Because now, I can’t imagine what filled me up before I had him. Now I look at him and I know him, I recognize him, he is exactly who I thought my son would be. I can’t imagine having any other baby or little man in my life. He fills me up when I am empty, he is the thing that creates my energy and my courage and my purpose. Before I was doing it for me. Now I am doing it for him and it’s so much sweeter. I looked at him, sleeping in the monitor last night, and it felt like the love that I held for him inside swelled so much that I wasn’t sure that my body would contain it. It almost hurt, but it is an exquisite pain, a pain that I will gladly feel every day if in return I get the joy of watching him laugh and grow and become a little person.
Which brings me back to this woman. While part of me cannot fathom how she could leave a 5 month old baby, part of me wonders if she just didn’t feel that connection either, yet. If she felt that her baby didn’t need her but just needed love. And if she was so exhausted fighting this nameless darkness that she felt she didn’t have any love to give. And so she gave up.
The website dedicated to her contains the sermon given at her memorial service. It is one of the most honest, painful, and beautifully written sermons I have ever read. The pastor said something that resonates so clearly that even the imp has to stop tapping and sit in wonder.
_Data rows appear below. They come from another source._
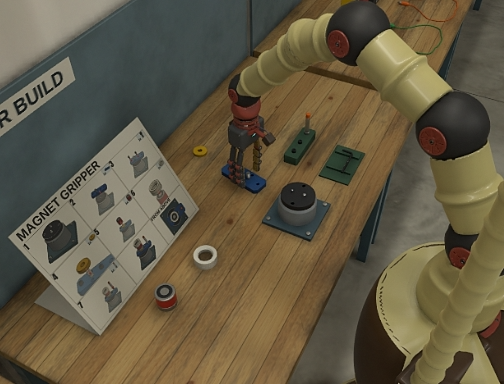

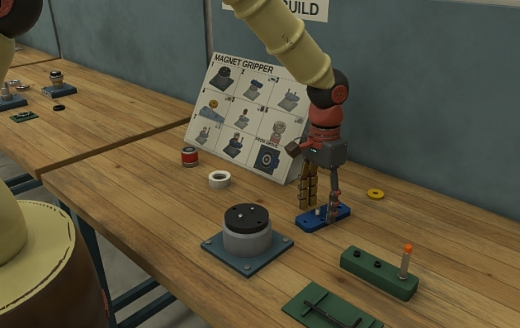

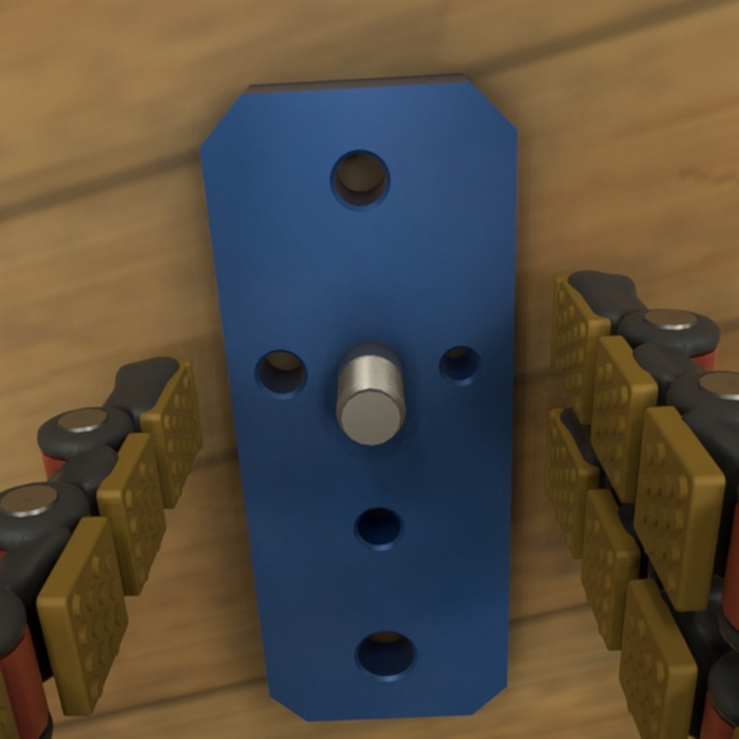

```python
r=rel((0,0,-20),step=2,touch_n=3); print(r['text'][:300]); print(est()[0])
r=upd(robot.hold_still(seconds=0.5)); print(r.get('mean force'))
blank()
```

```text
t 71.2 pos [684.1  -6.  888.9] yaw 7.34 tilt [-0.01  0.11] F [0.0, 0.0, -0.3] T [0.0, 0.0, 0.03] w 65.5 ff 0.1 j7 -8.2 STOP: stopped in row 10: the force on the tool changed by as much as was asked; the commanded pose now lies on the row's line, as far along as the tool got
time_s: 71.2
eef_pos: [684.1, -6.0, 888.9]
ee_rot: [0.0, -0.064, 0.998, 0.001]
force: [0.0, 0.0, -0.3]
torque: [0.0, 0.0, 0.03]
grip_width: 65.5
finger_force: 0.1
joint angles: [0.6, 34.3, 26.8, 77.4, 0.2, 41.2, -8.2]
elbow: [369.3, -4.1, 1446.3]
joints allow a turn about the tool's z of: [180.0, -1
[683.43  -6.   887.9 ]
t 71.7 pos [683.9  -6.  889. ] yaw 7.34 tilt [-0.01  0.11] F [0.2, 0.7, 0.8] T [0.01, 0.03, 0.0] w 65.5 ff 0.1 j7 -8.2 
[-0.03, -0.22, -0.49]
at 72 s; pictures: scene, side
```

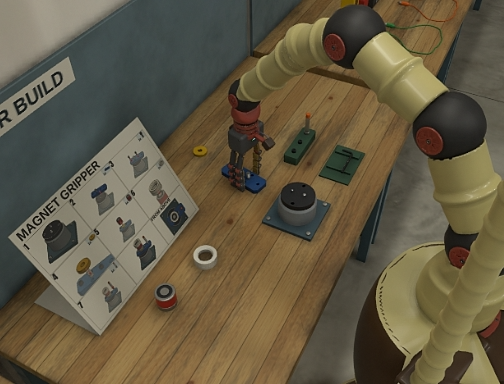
“Life is delicate. The human heart and mind and body are fragile. Like Jesus, (she) has proven to be an utterly precious being, but one terribly vulnerable to the power of darkness. So too are we all. We—you and I—escape one day into the next bourn along by the illusion of our intelligence and our forcefulness and our presence of mind, but we are vulnerable to our darkness…”
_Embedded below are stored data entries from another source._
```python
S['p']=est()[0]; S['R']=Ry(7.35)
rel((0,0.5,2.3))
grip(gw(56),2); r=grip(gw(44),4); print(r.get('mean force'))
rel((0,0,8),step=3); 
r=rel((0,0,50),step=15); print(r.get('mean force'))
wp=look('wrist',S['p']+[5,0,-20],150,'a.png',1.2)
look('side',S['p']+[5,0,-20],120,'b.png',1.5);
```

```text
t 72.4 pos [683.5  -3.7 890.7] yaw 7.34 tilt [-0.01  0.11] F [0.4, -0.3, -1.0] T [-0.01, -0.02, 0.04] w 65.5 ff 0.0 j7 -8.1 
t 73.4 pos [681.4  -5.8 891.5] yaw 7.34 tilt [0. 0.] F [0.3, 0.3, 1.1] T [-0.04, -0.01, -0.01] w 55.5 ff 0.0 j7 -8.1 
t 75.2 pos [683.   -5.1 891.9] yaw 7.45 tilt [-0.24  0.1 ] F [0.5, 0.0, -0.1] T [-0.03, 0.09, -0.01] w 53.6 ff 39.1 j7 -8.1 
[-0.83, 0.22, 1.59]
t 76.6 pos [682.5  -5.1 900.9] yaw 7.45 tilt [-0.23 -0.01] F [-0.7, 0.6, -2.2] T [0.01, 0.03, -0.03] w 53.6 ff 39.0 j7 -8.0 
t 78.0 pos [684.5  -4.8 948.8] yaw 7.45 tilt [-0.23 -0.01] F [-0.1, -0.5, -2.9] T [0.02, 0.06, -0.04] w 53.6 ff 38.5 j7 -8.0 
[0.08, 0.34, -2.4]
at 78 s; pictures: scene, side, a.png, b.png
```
And that’s what it is, that’s what stuns us. Because when we hear of these things, when we hear of Andrea Yates drowning her children, or of other horrors, we think how terrible and how sad. But we also think that we, we would never do that, because we are too intelligent and strong and aware of such things. We use our intelligence and our reason like a shield, so sure that our brains could never turn against us.
And that is the fallacy. New motherhood is wondrous and amazing and life-changing and bigger than anything I’ve ever experienced. But it also can take over, take over your mind and your body and put you in a place you’ve never been. Since being a new mom, I’ve noticed most moms feel forced to put on this perfect face, to only allow to the world the amazing and beautiful part. They never admit to how hard it is, how numbing and overwhelming and identity-stealing it can be. So I make an effort, to always talk about the hard times as well as the good. Because we as women have to be able to get help if we need it. We have to be able to name the darkness if we are going to conquer it. This is real and we can’t afford to lose any more mothers. So please. Be honest with your experiences.
I was talking to one of my closest friends recently, who is pregnant with her second child. She was talking to me about some anxiety she was having, about losing her first child or something happening to her second. I am so grateful she feels okay to talk to me about this stuff, because it’s so normal. Being pregnant heightens everything. And what I think is this:
Once you are a mother, your capacity for love grows infinitely. Which means our capacity for loss is so much greater. We have gained the world in our children, but we stand to lose the world if we lose them. The thought of that is more than we can bear. It’s normal to fear losing that which is your world.
I have no answers. I have typed these words, but I feel I have no words, no real words for this. I can only pray that while our intelligence and our forcefulness are never shields against the darkness, that our love can be.
Beautifully written my friend. It’s sad that honesty about this kind of stuff is scarce, but that makes what you’ve said even more poignant. I know my experiences won’t be all buttercups and sunshine and I already feel immense relief knowing I’m not the only one.